El 90% de los 2.192 lectores que contestaron la pregunta que formuláramos en la web sobre si estaban conformes con la gestión de la Secretaría de Transporte del Area Metropolitana (Setama) respondió con un rotundo “no”.
La cantidad de respuestas es relativamente baja; sin embargo, concuerda con realidades como las del altísimo número de automóviles y motocicletas que circulan por las calles metropolitanas, lo cual demuestra que quienes pueden dejar de usar los desvencijados vehículos del transporte público de pasajeros, lo hacen.
Es visible que el sistema de transporte público no supo mejorar conforme al crecimiento de Asunción y a la conformación del área metropolitana capitalina.
Atrás, muy atrás, han quedado los tiempos en que los tranvías bastaban para un buen servicio de transporte de pasajeros en Asunción, y llegaban aun hasta Fernando de la Mora y San Lorenzo, en tanto que entre Luque y Asunción estaba el ferrocarril. Cuando la ANDE se constituyó sobre la base de la antigua CALT, de la que recibió la pequeña usina de Puerto Sajonia y los tranvías, estos últimos pronto terminaron su vida útil y fueron reemplazados por unos excelentes ómnibus “Merceditas”. Perduraron, asimismo, por un tiempo los camiones privados “mixtos”, de pasajeros y carga.
Pero al envejecer los ómnibus, la ANDE abandonó el servicio de transporte de pasajeros que, obviamente, no era lo suyo, y entonces surgieron con apoyo en la politiquería de Stroessner las líneas privadas de ómnibus de pasajeros, las que nunca se esmeraron en el servicio, sino solo en ganar dinero. Actualmente, tal servicio empeora a cada día.

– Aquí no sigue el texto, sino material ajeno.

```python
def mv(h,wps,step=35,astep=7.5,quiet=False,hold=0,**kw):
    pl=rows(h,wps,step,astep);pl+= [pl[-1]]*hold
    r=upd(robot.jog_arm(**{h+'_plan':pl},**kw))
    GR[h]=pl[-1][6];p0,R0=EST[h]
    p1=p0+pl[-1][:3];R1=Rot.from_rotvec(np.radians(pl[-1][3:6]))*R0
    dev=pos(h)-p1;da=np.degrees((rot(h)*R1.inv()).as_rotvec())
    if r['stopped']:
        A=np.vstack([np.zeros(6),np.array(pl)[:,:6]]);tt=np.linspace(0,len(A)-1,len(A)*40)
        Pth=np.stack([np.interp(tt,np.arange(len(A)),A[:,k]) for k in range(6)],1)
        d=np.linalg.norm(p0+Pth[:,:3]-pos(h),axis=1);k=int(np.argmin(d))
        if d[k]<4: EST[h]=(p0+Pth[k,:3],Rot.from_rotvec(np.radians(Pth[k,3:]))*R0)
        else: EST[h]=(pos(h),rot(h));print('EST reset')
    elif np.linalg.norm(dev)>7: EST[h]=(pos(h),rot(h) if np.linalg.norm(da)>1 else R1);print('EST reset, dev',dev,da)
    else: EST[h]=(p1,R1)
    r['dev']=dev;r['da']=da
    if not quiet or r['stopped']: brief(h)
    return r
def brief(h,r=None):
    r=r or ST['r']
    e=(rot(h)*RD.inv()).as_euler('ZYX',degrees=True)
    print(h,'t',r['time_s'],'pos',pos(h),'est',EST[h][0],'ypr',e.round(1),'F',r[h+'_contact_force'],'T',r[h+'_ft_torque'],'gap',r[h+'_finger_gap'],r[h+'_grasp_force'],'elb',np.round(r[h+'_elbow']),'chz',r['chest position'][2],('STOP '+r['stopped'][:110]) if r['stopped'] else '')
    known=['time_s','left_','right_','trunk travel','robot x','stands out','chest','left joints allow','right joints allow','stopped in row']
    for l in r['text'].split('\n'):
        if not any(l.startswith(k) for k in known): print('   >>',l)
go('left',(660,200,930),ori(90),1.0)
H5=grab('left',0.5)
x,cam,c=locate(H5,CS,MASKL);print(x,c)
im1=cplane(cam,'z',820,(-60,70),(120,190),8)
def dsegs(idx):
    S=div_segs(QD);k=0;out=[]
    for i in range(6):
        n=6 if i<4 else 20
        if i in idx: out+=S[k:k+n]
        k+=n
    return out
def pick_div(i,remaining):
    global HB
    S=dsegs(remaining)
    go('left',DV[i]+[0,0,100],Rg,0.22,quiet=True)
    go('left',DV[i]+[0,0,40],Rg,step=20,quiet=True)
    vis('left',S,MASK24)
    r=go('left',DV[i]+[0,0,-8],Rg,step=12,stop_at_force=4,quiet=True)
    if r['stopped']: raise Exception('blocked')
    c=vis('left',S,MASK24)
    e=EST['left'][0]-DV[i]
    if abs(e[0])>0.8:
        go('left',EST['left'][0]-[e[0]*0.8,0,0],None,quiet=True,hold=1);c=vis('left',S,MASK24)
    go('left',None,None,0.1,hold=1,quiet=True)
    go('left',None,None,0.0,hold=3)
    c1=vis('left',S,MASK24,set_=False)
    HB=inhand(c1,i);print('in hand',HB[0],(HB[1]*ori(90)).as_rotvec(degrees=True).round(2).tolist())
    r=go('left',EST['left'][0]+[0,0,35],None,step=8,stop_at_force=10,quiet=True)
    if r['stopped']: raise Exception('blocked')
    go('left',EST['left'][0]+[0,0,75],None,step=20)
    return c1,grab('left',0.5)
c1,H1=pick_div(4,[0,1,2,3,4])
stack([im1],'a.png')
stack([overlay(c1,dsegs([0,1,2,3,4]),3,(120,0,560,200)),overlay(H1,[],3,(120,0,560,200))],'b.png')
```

Es evidente que Asunción y su área metropolitana no cuentan con un servicio público de transporte de pasajeros que siquiera se asemeje a los de cualquier otra área metropolitana similar a la nuestra o aun mucho mayor que ella, como la de Buenos Aires, Santiago de Chile y otras más de la región. En ninguna de estas otras se ven, como ocurre aquí, buses chatarras desvencijados que se quedan descompuestos en cualquier lugar de su recorrido, viajan repletos de pasajeros parados y ocasionan frecuentes accidentes de tránsito, a menudo debido a que sus choferes conducen por largas horas en el difícil tránsito local, de por sí indisciplinado y prácticamente sin mayor regulación municipal.
La Municipalidad de Asunción no cuenta con una Policía Municipal de tránsito confiable por su diligencia y honestidad. Los semáforos se siguen instalando bajo el criterio de los cruces “peligrosos”, y no del de que estén ubicados a lo largo de avenidas y calles y funcionen coordinadamente, a fin de lograr la fluidez del tránsito automotor.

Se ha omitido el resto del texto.